Elini çekip, ayağa kalktı ve çantasından çubuk ile ışık çıkartıp, boğazıma da baktı. Sonra ise her şeyi çantasına geri koyup, dedeme döndü. Dedem meraklı bakışlarını bir ben de bir de Akın abi de gezdirirken "Neyi var oğlum?" diye sordu.

"Görünürde bir şeyi yok gibi İdris Amca ama ülke değiştirdiği için hava değişiminden dolayı olmuş olabilir. Bir-iki gün dinlensin birkaç ilaç da yazacağım onları da kullansın, toparlar."

"Öyle mi?" dedi dedem ve elini alnına götürüp, ovaladı. "Şükür!"

Akın abi gülümseyerek dedemin omuzunu ovaladıktan sonra bana döndü ve sıcak bir tebessüm dudaklarında ahenk içinde dans etti. "Sana vereceğim ilaçları mutlaka iç!" bir adım atarak yanıma geldi ve komodinin üzerine bir kart koydu. "Eğer iyi olmazsan beni ara bir de hastane de detaylı bir şekilde bakarız."

"Tamam." Dedim ben de onun gibi gülümseyerek. "Teşekkür ederim."

"Rica ederim."

"Akın abi!" diye bağırarak içeriye Necati amcamın oğlu Ali Mert girdi. "Asaf geldi."

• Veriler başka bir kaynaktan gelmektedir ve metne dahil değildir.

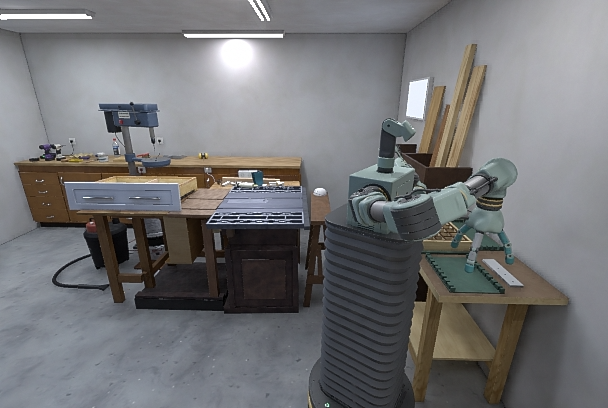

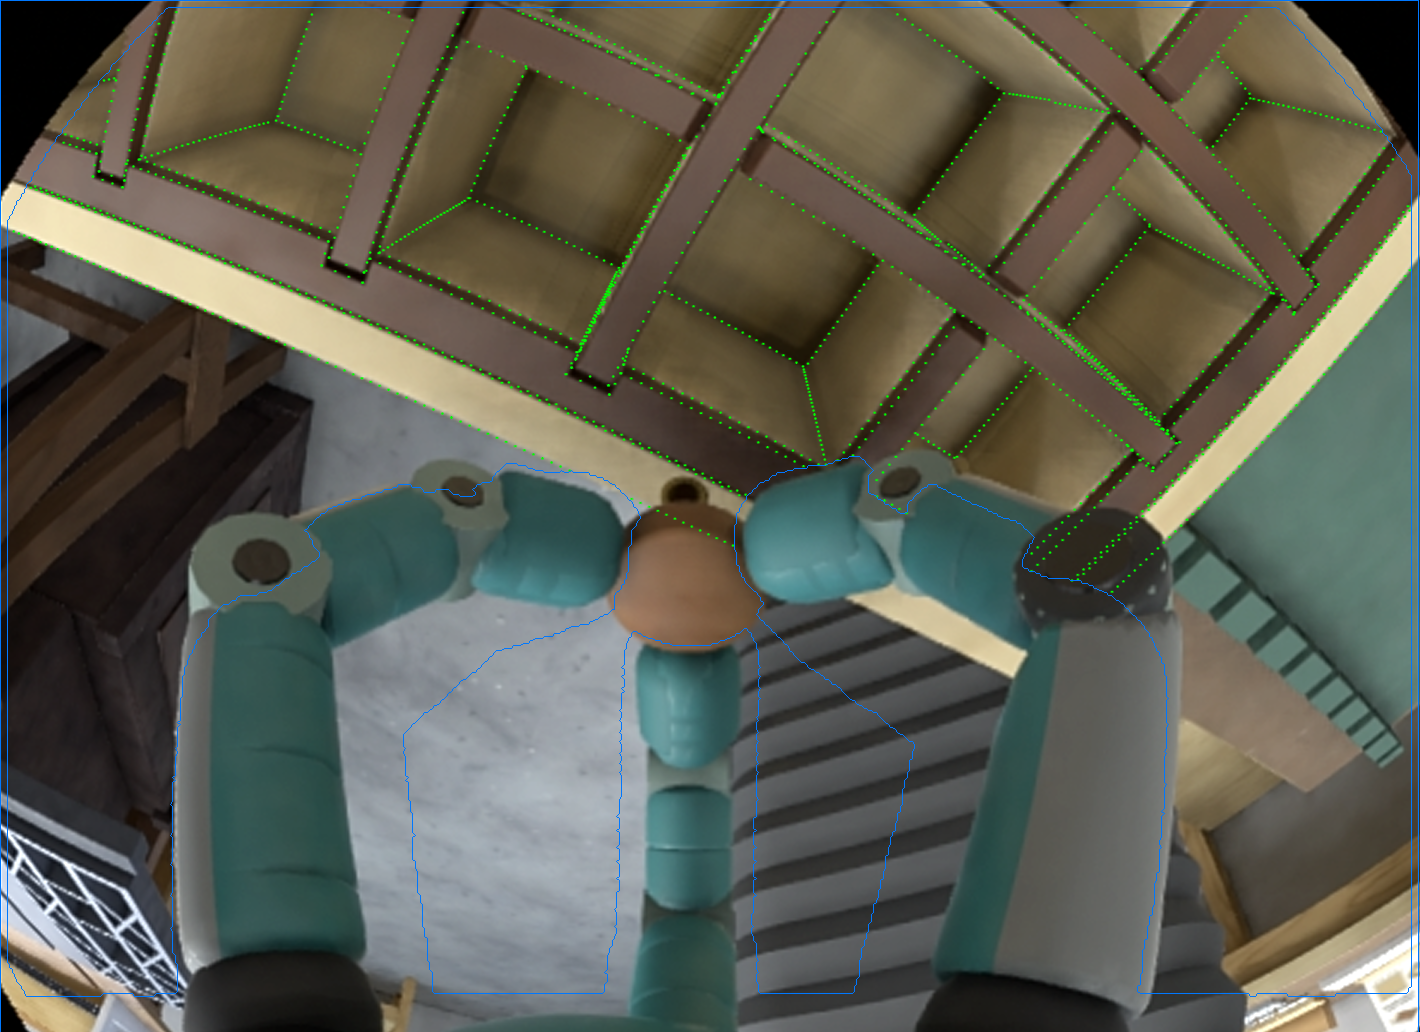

Ben şaşkınlıkla Ali Mert'e bakarken, Akın abi gözlerini ondan çekip bana çevirdi, ardından da dedeme baktı. "Evden çıkarken Necati abinin rahatsızlandığını söylemiştim, ondan dolayı gelmiştir." Diyerek kardeşinin neden gelmiş olabileceğini açıklamaya çalıştı. Sanırım benim için geldiğini düşünmesinler diye bu açıklamayı yapma gereği duymuştu.

Ali Mert "Öyle mi!" diyerek dudağını ısırdı. "Ben babamın iyi olduğunu, hasta olanın Asi olduğunu söyledim."

Dedem o sırada Ali Mert'i azarlarken, Necati amcam da dedemi sakinleştirmeye çalışıyordu. Çıkardıkları ses cümbüşü zaten ağrıyan başıma bir bomba bırakmıştı. Gözlerimi Akın abiye çevirip dudağımı büzerken, kaşlarımı da çattım ve elimi başıma götürüp ovaladım.

Akın abi acınacak halimi görünce gözlerini kapatarak gülümsedi ve bizimkilere dönüp ellerini birbirine çaktı. "Beyler!" diye bağırdı. Herkes ona dönerken, kapıda Asaf da vardı ve meraklı gözlerle bana bakıyordu. Ne zamandır orada olduğunu bilmiyordum hoş bilsem de bir şey değişmezdi zaten. Asaf, Taner'in yanındaydı ve fısıldaşıyorlardı. Akın abi eli ile beni göstererek "Asi'nin dinlenmesi lazım, bizler çıkalım da belki baş ağrısı geçer." Dedi.

Dedem bakışlarını yere eğdi. "Haklısın oğlum." Dedi ve eli ile kapıyı gösterdi. "Aşağıya inelim, birer kahve içelim."

"Tabi!" dedi Akın abi ve elini vurmam için kaldırdı, gülümseyerek eline çaktığımda o da gülümseyerek göz kırptı ve odadan çıktı, ardından da Asaf ve diğerleri.

"Taner, Akın ilaçları yazsın da sen hemen gidip al. Rahat uyusun."

"Tamam dede."

ღ ღ ღ

Gözlerimi araladığım da güneş ışığı gözlerimi arsızca taciz ediyordu. Yüzümü hemen diğer tarafa çevirip, ihtiyari bir şekilde yataktan kalktım, duvarda asılı olan saate baktım ve saat 11.32'yi gösteriyordu.

11.32!

Ne!

Bu saate kadar uyumuş muydum?

Şaşkınlıkla pencereye doğru ilerledim ve perdeleri sonuna kadar açtıktan sonra camı da açıp, başımı dışarıya çıkarttım ve gözlerimi kapatarak temiz havayı içime soludum.

Gözlerimi açtığımda görüş alanıma giren kişi, içimi kıpır kıpır etti. Asaf, konağın önünde kollarını birbirine bağlamış, arabasına yaslanarak bana bakıyordu. Yüzünde hiçbir duygu belirtisi yoktu, ifadesizdi. Ben ise aptal gibi gülümseyerek ona bakıyordum. Dudaklarımı birbirine mühürleyip gülümsememi durdurdum ve başımla selam verdim, o da aynı şekilde karşılık verip bakışlarını benden çekerek sol tarafına doğru baktı o sırada odamın kapısının açılmasıyla telaşla arkamı dönerken başımı pencerenin üst tarafına vurdum.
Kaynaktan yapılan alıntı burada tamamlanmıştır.